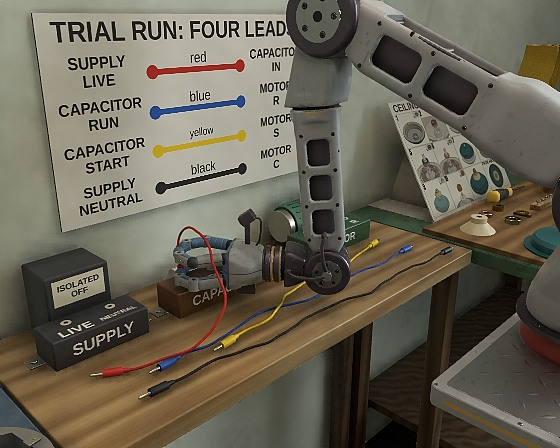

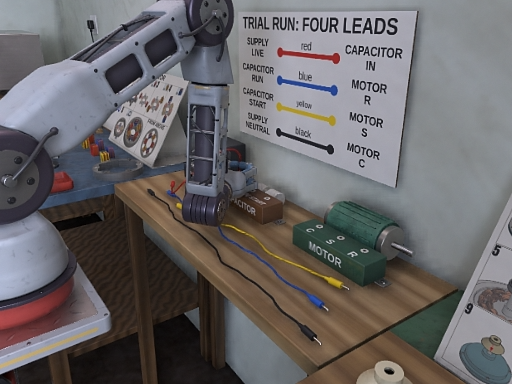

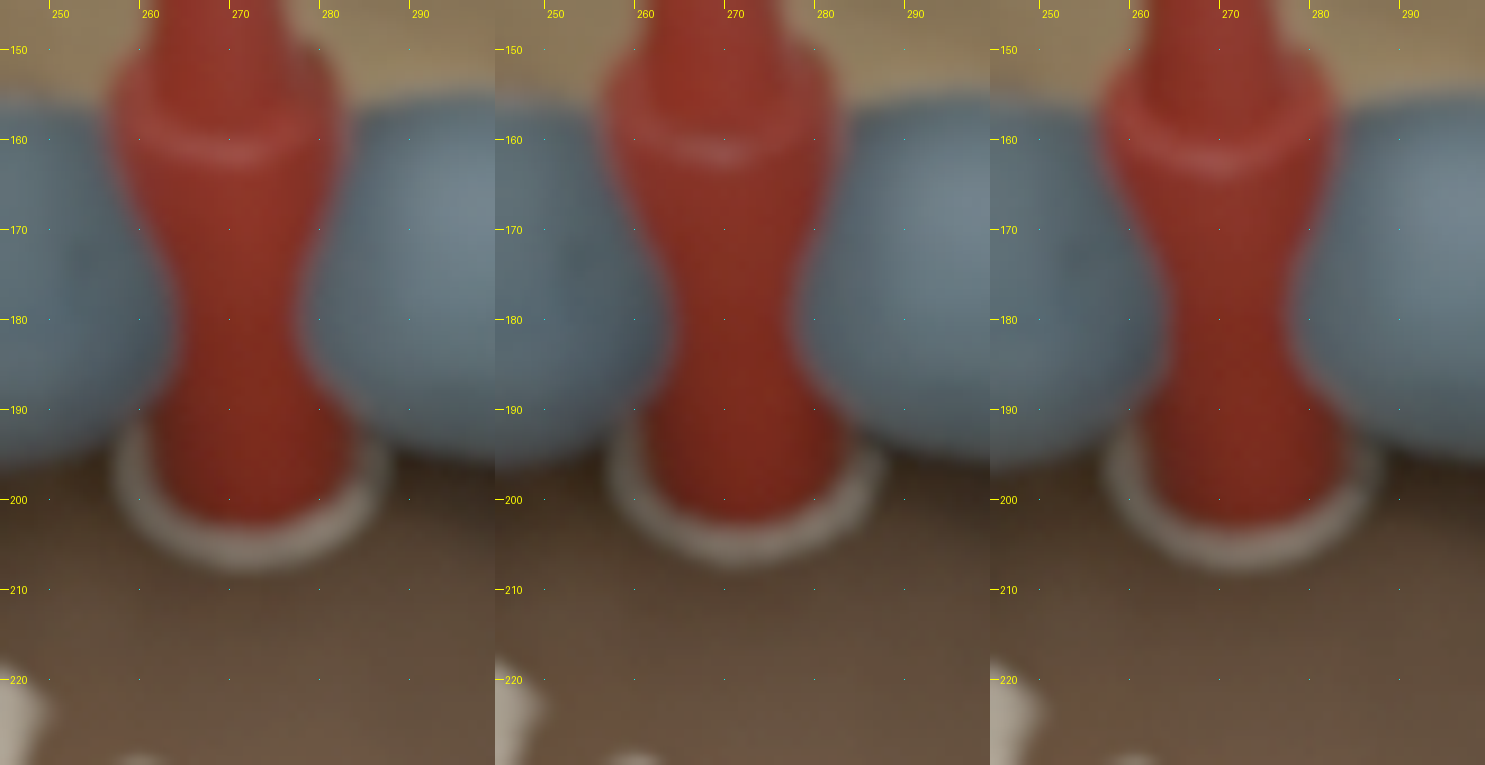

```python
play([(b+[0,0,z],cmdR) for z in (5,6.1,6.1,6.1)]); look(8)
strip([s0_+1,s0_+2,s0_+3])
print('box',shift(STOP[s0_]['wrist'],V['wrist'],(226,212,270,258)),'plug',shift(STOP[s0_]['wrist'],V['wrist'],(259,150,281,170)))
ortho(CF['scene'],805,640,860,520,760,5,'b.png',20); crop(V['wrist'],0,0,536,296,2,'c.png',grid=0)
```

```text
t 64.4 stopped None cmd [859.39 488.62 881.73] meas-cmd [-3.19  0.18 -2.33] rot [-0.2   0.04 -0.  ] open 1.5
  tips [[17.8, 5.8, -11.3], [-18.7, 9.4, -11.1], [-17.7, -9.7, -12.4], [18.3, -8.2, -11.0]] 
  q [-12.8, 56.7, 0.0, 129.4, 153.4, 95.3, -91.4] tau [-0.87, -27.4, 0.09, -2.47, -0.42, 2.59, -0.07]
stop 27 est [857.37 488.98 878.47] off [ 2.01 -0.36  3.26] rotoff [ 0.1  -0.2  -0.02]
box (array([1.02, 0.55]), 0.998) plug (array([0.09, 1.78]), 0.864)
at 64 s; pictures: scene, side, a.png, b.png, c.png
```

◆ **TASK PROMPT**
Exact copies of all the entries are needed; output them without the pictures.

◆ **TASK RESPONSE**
```python
play([(b+[0,0,z],cmdR) for z in (5,6.1,6.1,6.1)]); look(8)
strip([s0_+1,s0_+2,s0_+3])
print('box',shift(STOP[s0_]['wrist'],V['wrist'],(226,212,270,258)),'plug',shift(STOP[s0_]['wrist'],V['wrist'],(259,150,281,170)))
ortho(CF['scene'],805,640,860,520,760,5,'b.png',20); crop(V['wrist'],0,0,536,296,2,'c.png',grid=0)
```

```text
t 64.4 stopped None cmd [859.39 488.62 881.73] meas-cmd [-3.19  0.18 -2.33] rot [-0.2   0.04 -0.  ] open 1.5
  tips [[17.8, 5.8, -11.3], [-18.7, 9.4, -11.1], [-17.7, -9.7, -12.4], [18.3, -8.2, -11.0]] 
  q [-12.8, 56.7, 0.0, 129.4, 153.4, 95.3, -91.4] tau [-0.87, -27.4, 0.09, -2.47, -0.42, 2.59, -0.07]
stop 27 est [857.37 488.98 878.47] off [ 2.01 -0.36  3.26] rotoff [ 0.1  -0.2  -0.02]
box (array([1.02, 0.55]), 0.998) plug (array([0.09, 1.78]), 0.864)
at 64 s; pictures: scene, side, a.png, b.png, c.png
```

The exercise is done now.